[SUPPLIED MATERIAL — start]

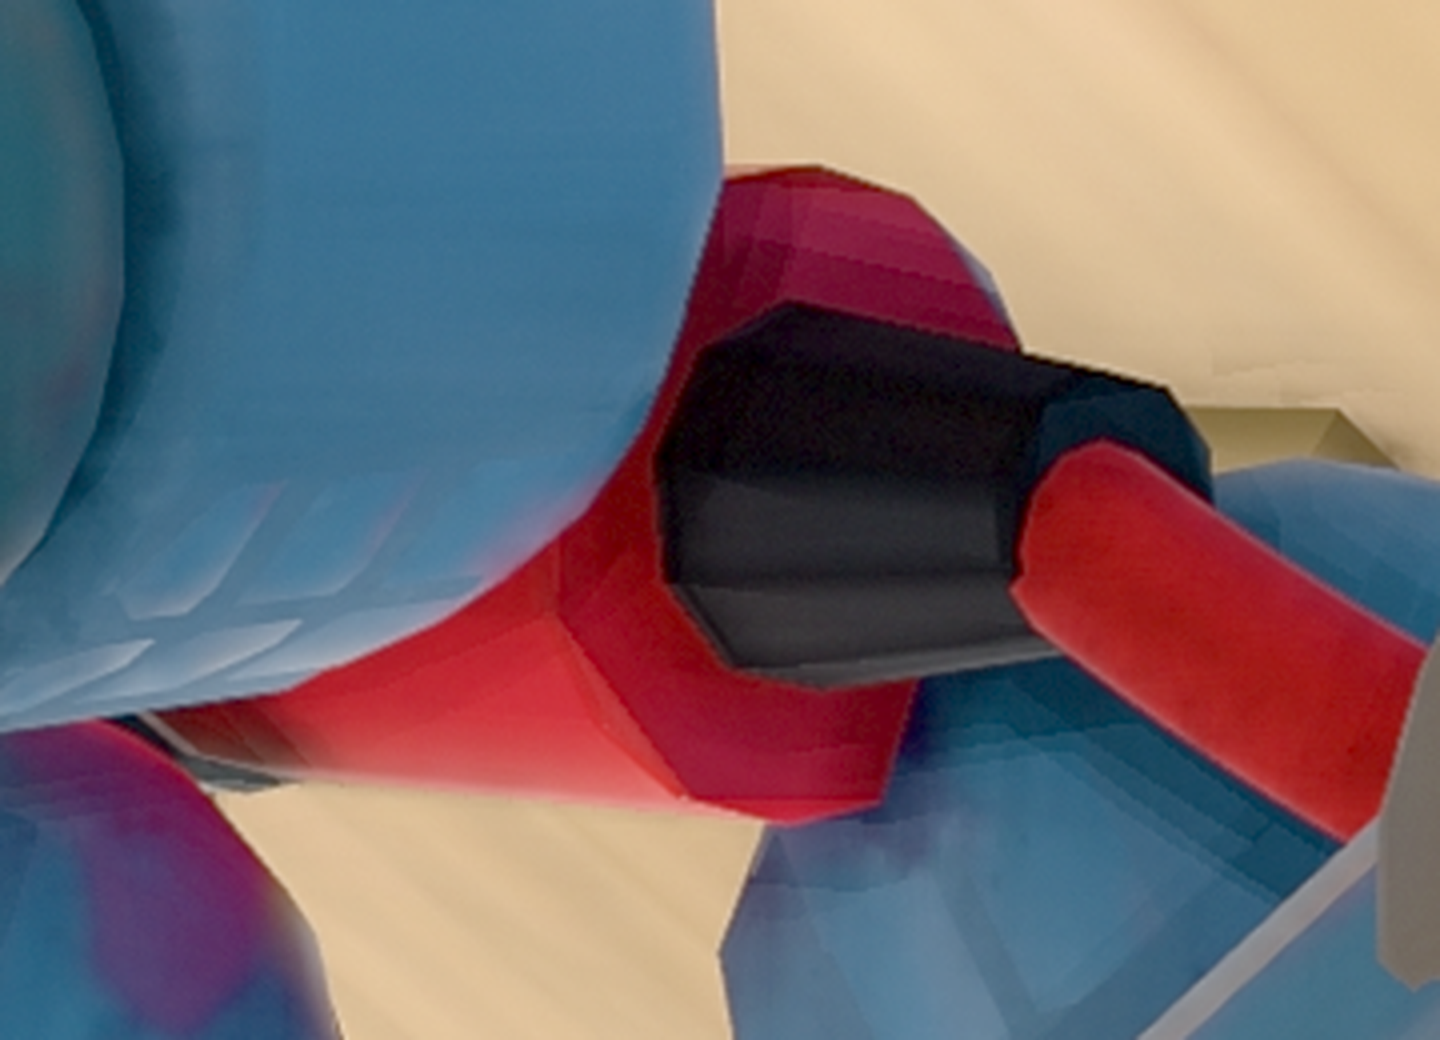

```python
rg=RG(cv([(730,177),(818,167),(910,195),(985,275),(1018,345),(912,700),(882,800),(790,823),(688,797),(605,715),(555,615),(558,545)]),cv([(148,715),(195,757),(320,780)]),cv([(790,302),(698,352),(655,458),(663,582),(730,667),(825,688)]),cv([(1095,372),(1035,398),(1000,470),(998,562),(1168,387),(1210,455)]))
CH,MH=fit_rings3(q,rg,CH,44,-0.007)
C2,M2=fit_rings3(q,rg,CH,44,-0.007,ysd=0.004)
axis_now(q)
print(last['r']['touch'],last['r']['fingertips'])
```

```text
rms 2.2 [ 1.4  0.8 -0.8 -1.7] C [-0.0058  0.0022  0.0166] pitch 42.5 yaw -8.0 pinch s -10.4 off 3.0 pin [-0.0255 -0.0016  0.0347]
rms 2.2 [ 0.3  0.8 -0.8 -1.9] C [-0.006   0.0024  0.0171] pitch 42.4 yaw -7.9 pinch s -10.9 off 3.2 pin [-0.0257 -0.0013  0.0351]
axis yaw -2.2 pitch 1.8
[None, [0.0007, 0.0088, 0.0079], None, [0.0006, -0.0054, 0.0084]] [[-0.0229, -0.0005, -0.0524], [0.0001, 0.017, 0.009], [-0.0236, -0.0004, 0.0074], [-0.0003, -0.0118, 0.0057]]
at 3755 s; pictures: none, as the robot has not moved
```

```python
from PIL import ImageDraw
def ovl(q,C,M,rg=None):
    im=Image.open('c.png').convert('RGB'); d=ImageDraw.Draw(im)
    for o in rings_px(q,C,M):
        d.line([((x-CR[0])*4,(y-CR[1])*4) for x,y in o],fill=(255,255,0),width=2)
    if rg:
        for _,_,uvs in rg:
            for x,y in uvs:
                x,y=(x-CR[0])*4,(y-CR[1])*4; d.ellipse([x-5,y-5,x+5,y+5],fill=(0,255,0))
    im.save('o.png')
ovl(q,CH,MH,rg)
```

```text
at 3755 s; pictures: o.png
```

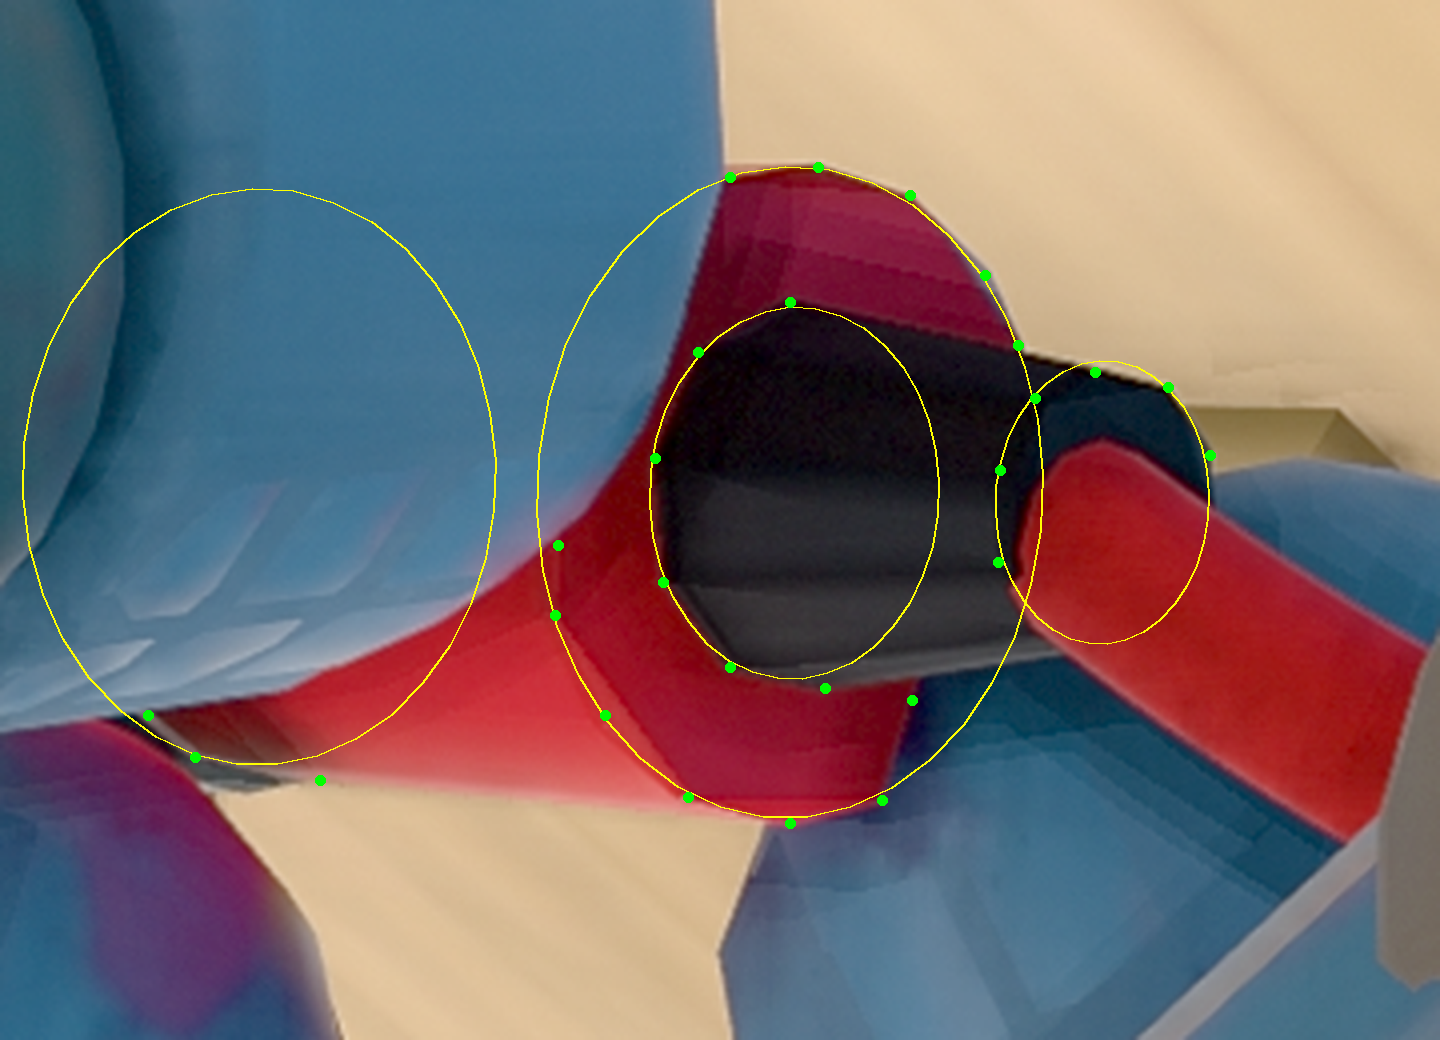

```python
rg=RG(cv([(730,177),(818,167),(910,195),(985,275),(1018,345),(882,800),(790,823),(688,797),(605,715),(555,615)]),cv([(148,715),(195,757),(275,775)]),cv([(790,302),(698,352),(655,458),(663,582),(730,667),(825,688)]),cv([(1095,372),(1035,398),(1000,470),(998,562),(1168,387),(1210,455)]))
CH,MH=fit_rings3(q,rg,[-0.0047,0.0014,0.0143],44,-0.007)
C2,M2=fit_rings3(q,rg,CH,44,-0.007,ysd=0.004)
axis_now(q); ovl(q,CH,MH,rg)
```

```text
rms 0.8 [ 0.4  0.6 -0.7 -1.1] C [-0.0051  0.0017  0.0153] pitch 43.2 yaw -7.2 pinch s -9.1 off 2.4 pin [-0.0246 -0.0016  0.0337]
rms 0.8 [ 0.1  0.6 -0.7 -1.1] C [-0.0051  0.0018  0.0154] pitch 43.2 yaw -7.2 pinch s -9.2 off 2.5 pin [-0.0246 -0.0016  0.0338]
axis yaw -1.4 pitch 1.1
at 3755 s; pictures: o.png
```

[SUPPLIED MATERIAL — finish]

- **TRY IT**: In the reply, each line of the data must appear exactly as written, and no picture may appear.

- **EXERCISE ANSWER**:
```python
rg=RG(cv([(730,177),(818,167),(910,195),(985,275),(1018,345),(912,700),(882,800),(790,823),(688,797),(605,715),(555,615),(558,545)]),cv([(148,715),(195,757),(320,780)]),cv([(790,302),(698,352),(655,458),(663,582),(730,667),(825,688)]),cv([(1095,372),(1035,398),(1000,470),(998,562),(1168,387),(1210,455)]))
CH,MH=fit_rings3(q,rg,CH,44,-0.007)
C2,M2=fit_rings3(q,rg,CH,44,-0.007,ysd=0.004)
axis_now(q)
print(last['r']['touch'],last['r']['fingertips'])
```

```text
rms 2.2 [ 1.4  0.8 -0.8 -1.7] C [-0.0058  0.0022  0.0166] pitch 42.5 yaw -8.0 pinch s -10.4 off 3.0 pin [-0.0255 -0.0016  0.0347]
rms 2.2 [ 0.3  0.8 -0.8 -1.9] C [-0.006   0.0024  0.0171] pitch 42.4 yaw -7.9 pinch s -10.9 off 3.2 pin [-0.0257 -0.0013  0.0351]
axis yaw -2.2 pitch 1.8
[None, [0.0007, 0.0088, 0.0079], None, [0.0006, -0.0054, 0.0084]] [[-0.0229, -0.0005, -0.0524], [0.0001, 0.017, 0.009], [-0.0236, -0.0004, 0.0074], [-0.0003, -0.0118, 0.0057]]
at 3755 s; pictures: none, as the robot has not moved
```

```python
from PIL import ImageDraw
def ovl(q,C,M,rg=None):
    im=Image.open('c.png').convert('RGB'); d=ImageDraw.Draw(im)
    for o in rings_px(q,C,M):
        d.line([((x-CR[0])*4,(y-CR[1])*4) for x,y in o],fill=(255,255,0),width=2)
    if rg:
        for _,_,uvs in rg:
            for x,y in uvs:
                x,y=(x-CR[0])*4,(y-CR[1])*4; d.ellipse([x-5,y-5,x+5,y+5],fill=(0,255,0))
    im.save('o.png')
ovl(q,CH,MH,rg)
```

```text
at 3755 s; pictures: o.png
```


```python
rg=RG(cv([(730,177),(818,167),(910,195),(985,275),(1018,345),(882,800),(790,823),(688,797),(605,715),(555,615)]),cv([(148,715),(195,757),(275,775)]),cv([(790,302),(698,352),(655,458),(663,582),(730,667),(825,688)]),cv([(1095,372),(1035,398),(1000,470),(998,562),(1168,387),(1210,455)]))
CH,MH=fit_rings3(q,rg,[-0.0047,0.0014,0.0143],44,-0.007)
C2,M2=fit_rings3(q,rg,CH,44,-0.007,ysd=0.004)
axis_now(q); ovl(q,CH,MH,rg)
```

```text
rms 0.8 [ 0.4  0.6 -0.7 -1.1] C [-0.0051  0.0017  0.0153] pitch 43.2 yaw -7.2 pinch s -9.1 off 2.4 pin [-0.0246 -0.0016  0.0337]
rms 0.8 [ 0.1  0.6 -0.7 -1.1] C [-0.0051  0.0018  0.0154] pitch 43.2 yaw -7.2 pinch s -9.2 off 2.5 pin [-0.0246 -0.0016  0.0338]
axis yaw -1.4 pitch 1.1
at 3755 s; pictures: o.png
```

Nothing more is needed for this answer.